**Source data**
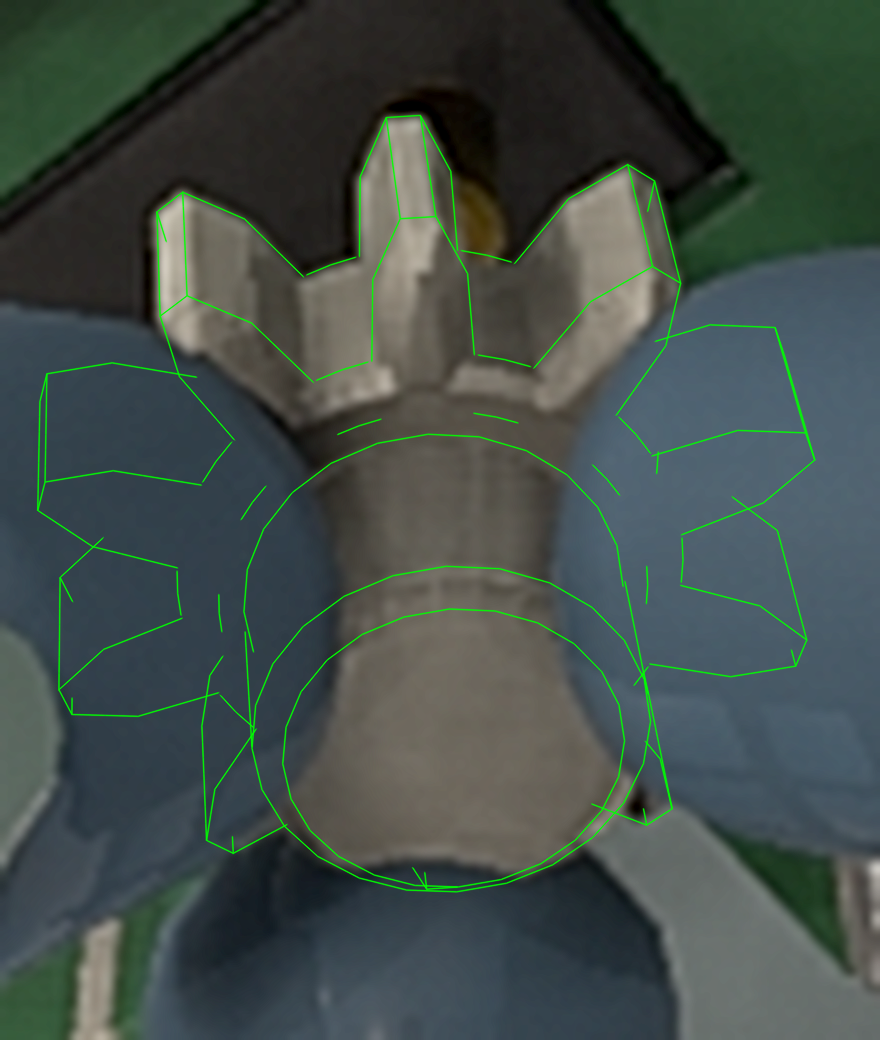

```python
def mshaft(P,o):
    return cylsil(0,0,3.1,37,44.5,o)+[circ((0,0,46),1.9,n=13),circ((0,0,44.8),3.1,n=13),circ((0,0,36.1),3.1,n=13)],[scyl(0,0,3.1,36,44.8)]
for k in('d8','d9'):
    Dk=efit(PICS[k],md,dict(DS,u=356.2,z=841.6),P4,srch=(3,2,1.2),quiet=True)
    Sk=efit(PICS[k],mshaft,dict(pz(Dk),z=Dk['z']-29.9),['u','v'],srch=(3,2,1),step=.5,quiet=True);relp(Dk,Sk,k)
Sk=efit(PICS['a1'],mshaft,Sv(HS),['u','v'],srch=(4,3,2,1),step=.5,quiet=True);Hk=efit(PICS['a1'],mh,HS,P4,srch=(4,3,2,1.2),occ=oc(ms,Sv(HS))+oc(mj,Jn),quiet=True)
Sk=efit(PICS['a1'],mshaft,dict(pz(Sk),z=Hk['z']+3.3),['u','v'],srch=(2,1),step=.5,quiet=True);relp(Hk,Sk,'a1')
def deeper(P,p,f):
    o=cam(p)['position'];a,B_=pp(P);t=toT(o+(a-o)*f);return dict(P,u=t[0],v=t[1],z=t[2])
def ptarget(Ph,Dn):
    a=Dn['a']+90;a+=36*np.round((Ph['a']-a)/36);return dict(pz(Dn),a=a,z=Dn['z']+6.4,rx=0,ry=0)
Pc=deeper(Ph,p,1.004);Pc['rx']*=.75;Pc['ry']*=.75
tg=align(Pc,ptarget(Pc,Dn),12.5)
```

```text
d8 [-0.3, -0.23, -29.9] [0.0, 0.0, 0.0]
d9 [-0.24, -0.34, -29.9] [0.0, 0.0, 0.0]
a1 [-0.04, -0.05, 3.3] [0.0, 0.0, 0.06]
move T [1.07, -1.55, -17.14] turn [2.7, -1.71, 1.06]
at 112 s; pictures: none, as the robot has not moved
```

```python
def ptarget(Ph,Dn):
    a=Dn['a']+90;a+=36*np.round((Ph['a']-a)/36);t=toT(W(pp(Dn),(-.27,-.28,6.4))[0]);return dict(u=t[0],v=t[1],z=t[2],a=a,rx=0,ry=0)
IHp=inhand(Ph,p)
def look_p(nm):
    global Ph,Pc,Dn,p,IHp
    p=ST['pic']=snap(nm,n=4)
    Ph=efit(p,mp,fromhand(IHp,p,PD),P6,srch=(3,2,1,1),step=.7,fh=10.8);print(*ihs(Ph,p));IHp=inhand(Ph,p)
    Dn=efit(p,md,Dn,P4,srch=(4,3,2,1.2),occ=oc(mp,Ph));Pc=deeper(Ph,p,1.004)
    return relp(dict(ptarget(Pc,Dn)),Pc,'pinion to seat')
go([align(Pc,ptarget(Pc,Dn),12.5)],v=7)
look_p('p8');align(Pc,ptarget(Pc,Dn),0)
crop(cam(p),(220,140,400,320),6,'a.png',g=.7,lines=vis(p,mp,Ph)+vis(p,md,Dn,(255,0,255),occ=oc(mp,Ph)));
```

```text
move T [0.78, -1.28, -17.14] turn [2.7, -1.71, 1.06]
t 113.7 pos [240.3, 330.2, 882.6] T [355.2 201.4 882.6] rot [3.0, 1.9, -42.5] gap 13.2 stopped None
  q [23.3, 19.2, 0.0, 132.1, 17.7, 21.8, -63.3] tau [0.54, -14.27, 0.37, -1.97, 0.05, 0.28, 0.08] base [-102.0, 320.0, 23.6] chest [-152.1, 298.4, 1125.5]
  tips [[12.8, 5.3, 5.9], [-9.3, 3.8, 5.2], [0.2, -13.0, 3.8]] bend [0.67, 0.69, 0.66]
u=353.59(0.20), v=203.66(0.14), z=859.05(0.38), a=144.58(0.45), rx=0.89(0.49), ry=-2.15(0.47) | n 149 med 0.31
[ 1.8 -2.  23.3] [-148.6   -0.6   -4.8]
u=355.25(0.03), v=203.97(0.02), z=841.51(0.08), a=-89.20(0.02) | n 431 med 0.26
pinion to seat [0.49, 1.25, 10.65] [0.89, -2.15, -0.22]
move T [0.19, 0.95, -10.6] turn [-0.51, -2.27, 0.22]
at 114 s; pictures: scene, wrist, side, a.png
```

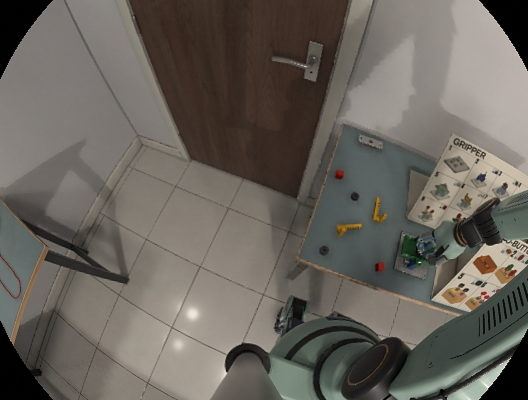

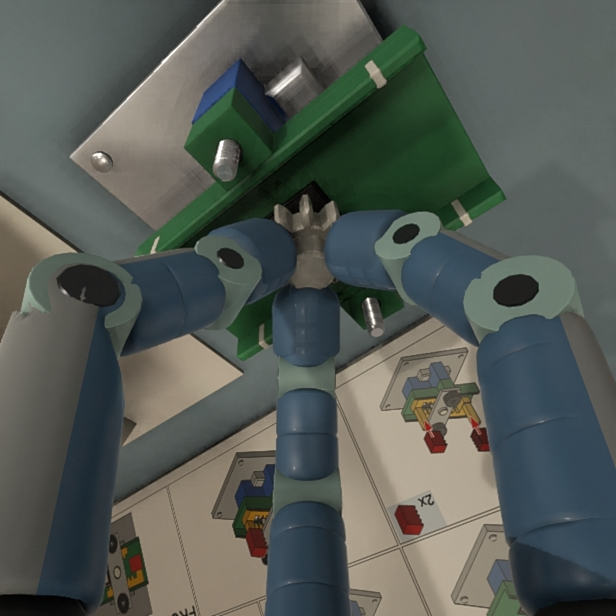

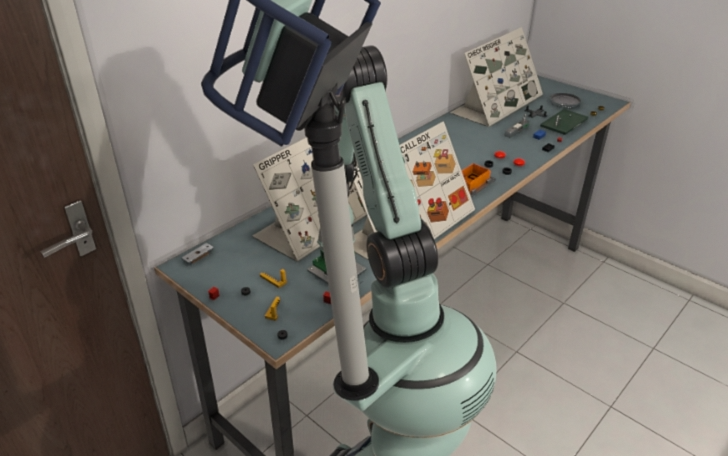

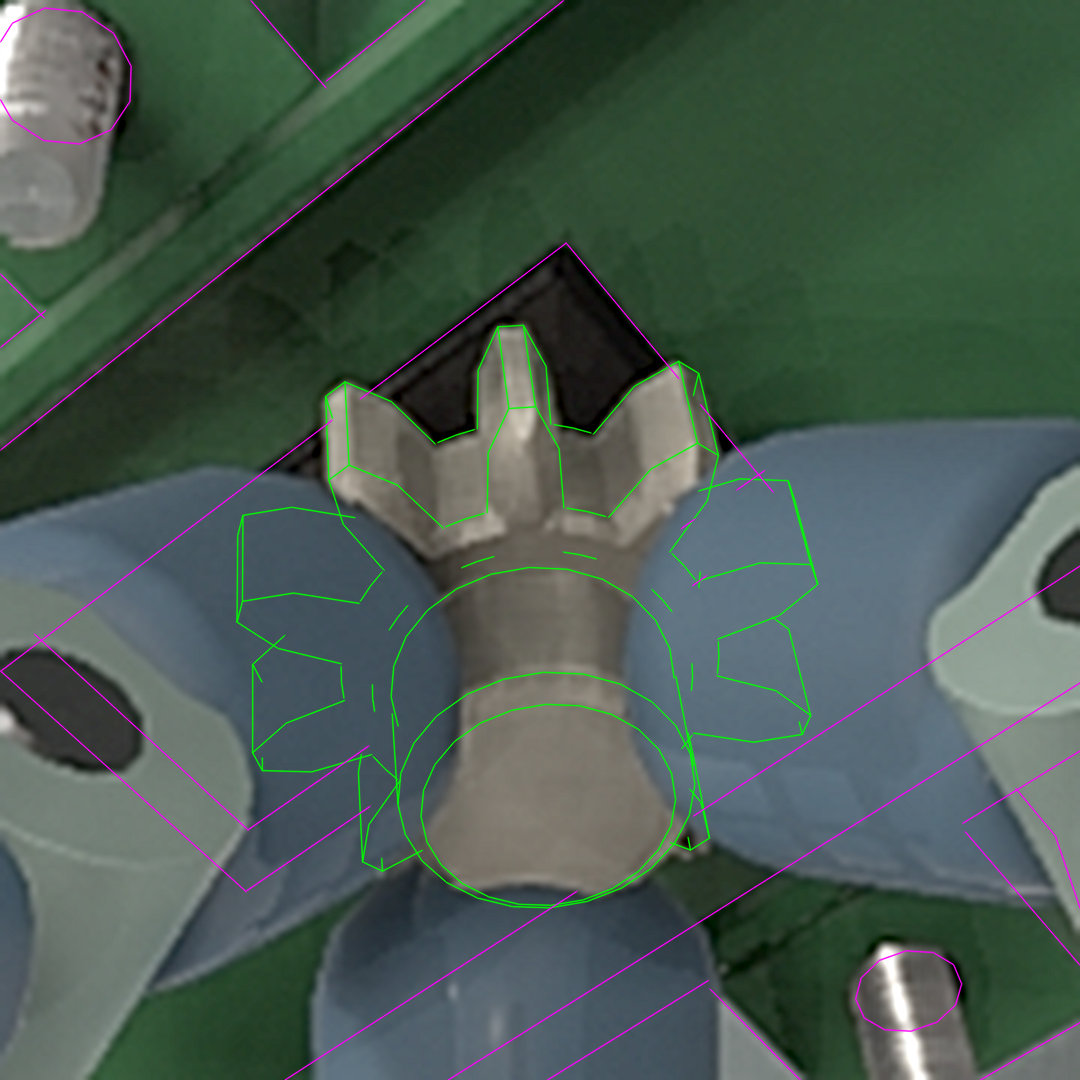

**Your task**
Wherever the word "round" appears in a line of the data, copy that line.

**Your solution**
    a=Dn['a']+90;a+=36*np.round((Ph['a']-a)/36);return dict(pz(Dn),a=a,z=Dn['z']+6.4,rx=0,ry=0)
    a=Dn['a']+90;a+=36*np.round((Ph['a']-a)/36);t=toT(W(pp(Dn),(-.27,-.28,6.4))[0]);return dict(u=t[0],v=t[1],z=t[2],a=a,rx=0,ry=0)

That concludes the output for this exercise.